CHERCHER LE GARÇON
La dérision sans se poser de questions
Bien qu’ancrée dans les mœurs françaises depuis des années, la recherche de l’âme sœur sur internet est rarement traitée au cinéma, servant plus de déclencheur humoristique ou d’élément contextuel d’une époque contemporaine que de ressort scénaristique central. Avec ce premier film, Dorothée Sebbagh aborde frontalement le sujet en racontant les six mois de quête amoureuse d’Émilie sur le net. De cette héroïne on ne sait pas grand chose : juste son âge et sa profession, rien sur son passé amoureux. Sa sensibilité et sa personnalité se révèlent certes au fil de ses rencontres, pour autant on ne tombe à aucun moment dans le portrait psychologique ou la peinture sociale. Ce parti-pris surprend d’abord, puis très vite enchante : « Chercher le garçon » est juste un film léger, sans prétention, qui s’efforce de distraire en passant en revue des rencontres plus saugrenues les unes que les autres.
Du « queutard » au romantique éthéré, du super-timide au passionné de bonobos, en passant par l’amateur de bondage nourrissant d’étranges fantasmes à base de playmobiles, les prétendants d’Émilie sont savoureux.

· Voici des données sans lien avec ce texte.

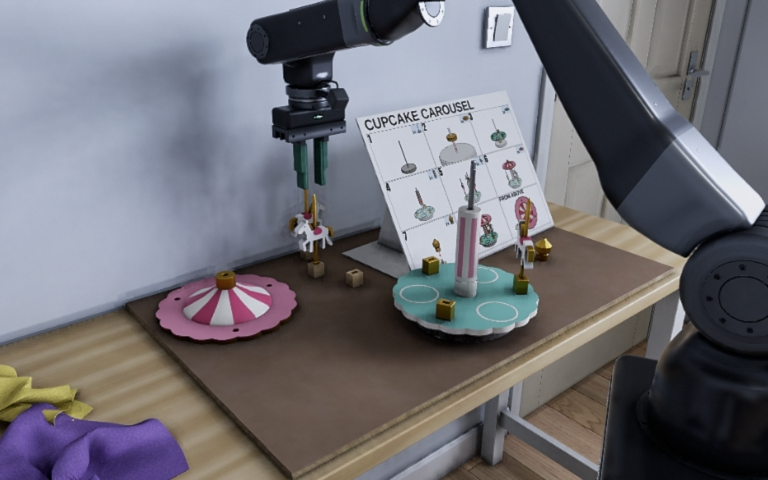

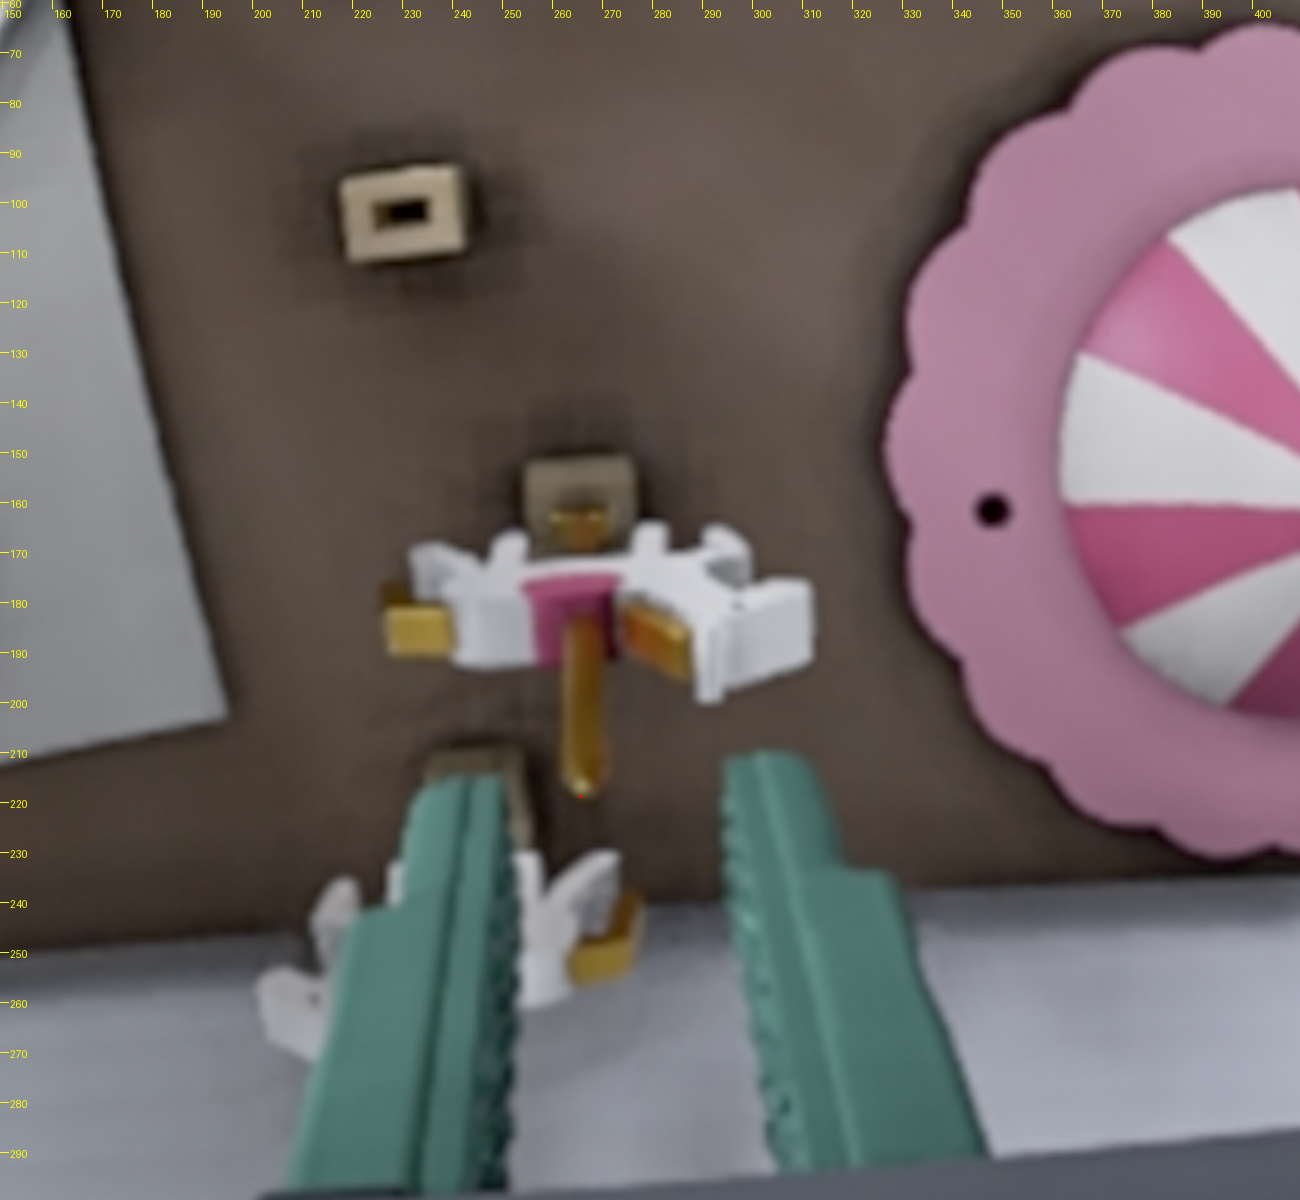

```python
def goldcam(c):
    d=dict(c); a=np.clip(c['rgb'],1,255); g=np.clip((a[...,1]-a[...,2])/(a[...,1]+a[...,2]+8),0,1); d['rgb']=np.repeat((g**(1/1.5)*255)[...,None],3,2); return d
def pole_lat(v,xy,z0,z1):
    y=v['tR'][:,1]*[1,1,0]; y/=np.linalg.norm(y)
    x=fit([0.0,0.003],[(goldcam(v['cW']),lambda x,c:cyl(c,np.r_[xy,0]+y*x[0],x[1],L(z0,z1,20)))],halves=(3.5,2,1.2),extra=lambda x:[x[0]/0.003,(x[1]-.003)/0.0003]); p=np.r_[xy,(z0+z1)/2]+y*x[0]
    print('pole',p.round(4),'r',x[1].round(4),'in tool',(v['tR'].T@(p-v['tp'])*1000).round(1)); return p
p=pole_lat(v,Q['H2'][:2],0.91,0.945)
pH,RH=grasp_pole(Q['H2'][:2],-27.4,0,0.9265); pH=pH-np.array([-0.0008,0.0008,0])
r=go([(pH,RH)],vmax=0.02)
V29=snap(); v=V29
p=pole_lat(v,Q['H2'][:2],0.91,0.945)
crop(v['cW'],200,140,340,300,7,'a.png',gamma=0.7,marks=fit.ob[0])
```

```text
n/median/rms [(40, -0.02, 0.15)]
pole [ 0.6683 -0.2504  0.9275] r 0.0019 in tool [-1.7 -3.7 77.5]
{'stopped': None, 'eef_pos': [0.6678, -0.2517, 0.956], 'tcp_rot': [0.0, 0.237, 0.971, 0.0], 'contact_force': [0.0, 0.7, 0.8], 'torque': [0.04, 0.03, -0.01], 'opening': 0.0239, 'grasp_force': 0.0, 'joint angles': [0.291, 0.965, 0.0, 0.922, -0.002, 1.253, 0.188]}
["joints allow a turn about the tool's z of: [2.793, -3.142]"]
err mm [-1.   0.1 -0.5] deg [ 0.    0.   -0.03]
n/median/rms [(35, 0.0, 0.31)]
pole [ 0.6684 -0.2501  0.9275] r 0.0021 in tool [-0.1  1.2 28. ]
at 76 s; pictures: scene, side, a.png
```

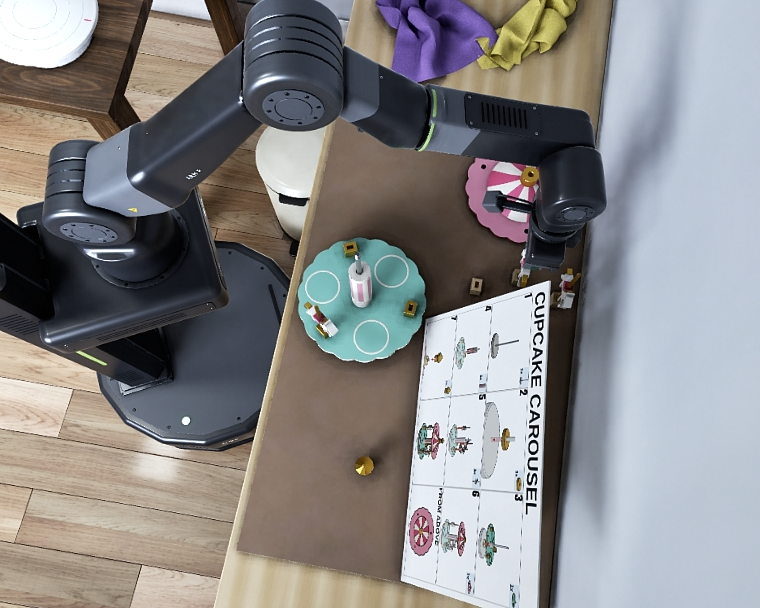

On frise la caricature, et en même temps pas tellement : ceux et surtout celles qui ont déjà pratiqué reconnaîtront sans mal certaines personnes déjà rencontrées… Tantôt plantée là en attente d’un rendez-vous, tantôt cherchant du regard l’homme qu’elle doit retrouver, Émilie est présente à chaque plan, mue par un mélange de stress et d’énergie positive. Bien sûr rien de graveleux n’arrive, et quand déception il y a, c’est toujours à travers le ridicule, un ridicule qui ne tue pas. En témoigne l’irrésistible scène où Émilie attend son potentiel amoureux sous un soleil de plomb, des cornets de glace à la main, souriant à tout va pour être prête au moment où il arrivera.
La mise en scène est un peu systématique, la chute prévisible et le message sur les sites de rencontre assez convenu (rien ne vaut une vraie rencontre, faite par hasard), mais qu’importe. « Chercher le garçon » fait partie de ces films pleins de charme et de personnalité, qui se voient avec plaisir. Aucun risque de déprimer ou de s’apitoyer sur les mésaventures de l’héroïne ! D’autant que Sophie Cattani, actrice discrète habituée aux petits rôles (« Tomboy », « Polisse », « Une petite zone de turbulence »…), rayonne littéralement sur le film. Par sa fraîcheur et sa malice, elle transforme la gêne en bravoure, la gaucherie en humour. Une actrice en or, qui n’est pas sans rappeler Marina Foïs ou Valérie Donzelli à leurs débuts, et que l’on a hâte de revoir en haut de l’affiche.